Stray Dog
Rating: 3.0 out of 5.0
Stray Dog is the most sweat-drenched movie I’ve ever seen, and that includes Body Heat. I know having “the city” as a character is a cliche but in this case, it’s the heat wave that’s wracking Tokyo. Every moment until the climax, the tension ratchets higher as Toshiro Mifune as Detective Murakami searches for his stolen gun.
And that brings up the elephant in the room. Mifune is joined by Takashi Shimura after 40 minutes of screen time, as the world-weary older Chief Detective Sato, who is going to show this green newcomer the ropes.
And those life lessons he expounds? “Don’t try to think about the humanity of the people we’re pursuing.” “We are guard dogs protecting the sheep against wolves.” Hell, the last scene was Shimura explaining to Mifune that eventually he’ll forget about the man who killed a woman with his gun. Naturally.
Needless to say, it was a bit uncomfortable watching a movie that addresses so much of what’s going on today, with the societal discussion around police funding and appropriate methods, and having it come down squarely on the side of the “sheepdog” movement.
Of course, that depends on you assuming that Kurosawa agrees with the words he put in his character’s mouth.
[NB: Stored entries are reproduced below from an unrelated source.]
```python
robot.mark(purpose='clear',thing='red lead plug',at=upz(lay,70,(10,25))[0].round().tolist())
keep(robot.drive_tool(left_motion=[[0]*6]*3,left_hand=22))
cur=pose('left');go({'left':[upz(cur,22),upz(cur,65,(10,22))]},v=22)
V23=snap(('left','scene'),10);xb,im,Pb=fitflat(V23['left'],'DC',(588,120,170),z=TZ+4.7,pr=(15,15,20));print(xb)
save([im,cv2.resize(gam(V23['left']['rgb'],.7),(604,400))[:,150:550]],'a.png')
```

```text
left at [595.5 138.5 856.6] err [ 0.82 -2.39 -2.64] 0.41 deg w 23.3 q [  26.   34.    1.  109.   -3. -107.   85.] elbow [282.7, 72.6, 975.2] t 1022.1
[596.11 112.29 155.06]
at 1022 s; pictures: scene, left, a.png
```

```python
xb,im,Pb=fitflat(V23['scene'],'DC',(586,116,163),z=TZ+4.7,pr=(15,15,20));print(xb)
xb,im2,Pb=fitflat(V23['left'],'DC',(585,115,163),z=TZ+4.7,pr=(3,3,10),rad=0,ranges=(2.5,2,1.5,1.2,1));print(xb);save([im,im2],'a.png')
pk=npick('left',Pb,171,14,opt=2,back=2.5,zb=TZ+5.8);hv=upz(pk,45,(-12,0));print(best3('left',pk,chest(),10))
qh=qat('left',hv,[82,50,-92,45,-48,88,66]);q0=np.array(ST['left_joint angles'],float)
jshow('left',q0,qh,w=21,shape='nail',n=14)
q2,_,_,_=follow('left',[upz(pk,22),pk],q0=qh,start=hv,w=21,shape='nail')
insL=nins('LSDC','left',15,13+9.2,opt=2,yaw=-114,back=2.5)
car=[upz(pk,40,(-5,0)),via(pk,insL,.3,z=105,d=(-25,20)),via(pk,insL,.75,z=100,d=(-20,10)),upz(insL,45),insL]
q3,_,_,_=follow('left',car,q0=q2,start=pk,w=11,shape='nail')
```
I could see an argument made that says we were supposed to disagree with Sato’s philosophy, and that he was portrayed as a warning against Murakami becoming too jaded. But I don’t think that’s supported by the actual movie, just wistful thinking.
And finally, what a very different approach to gun violence. The entire movie is driven by a cop obsessed with recapturing one semi-auto with seven bullets. A single pistol in modern American society would be lost in an ocean of readily available handguns.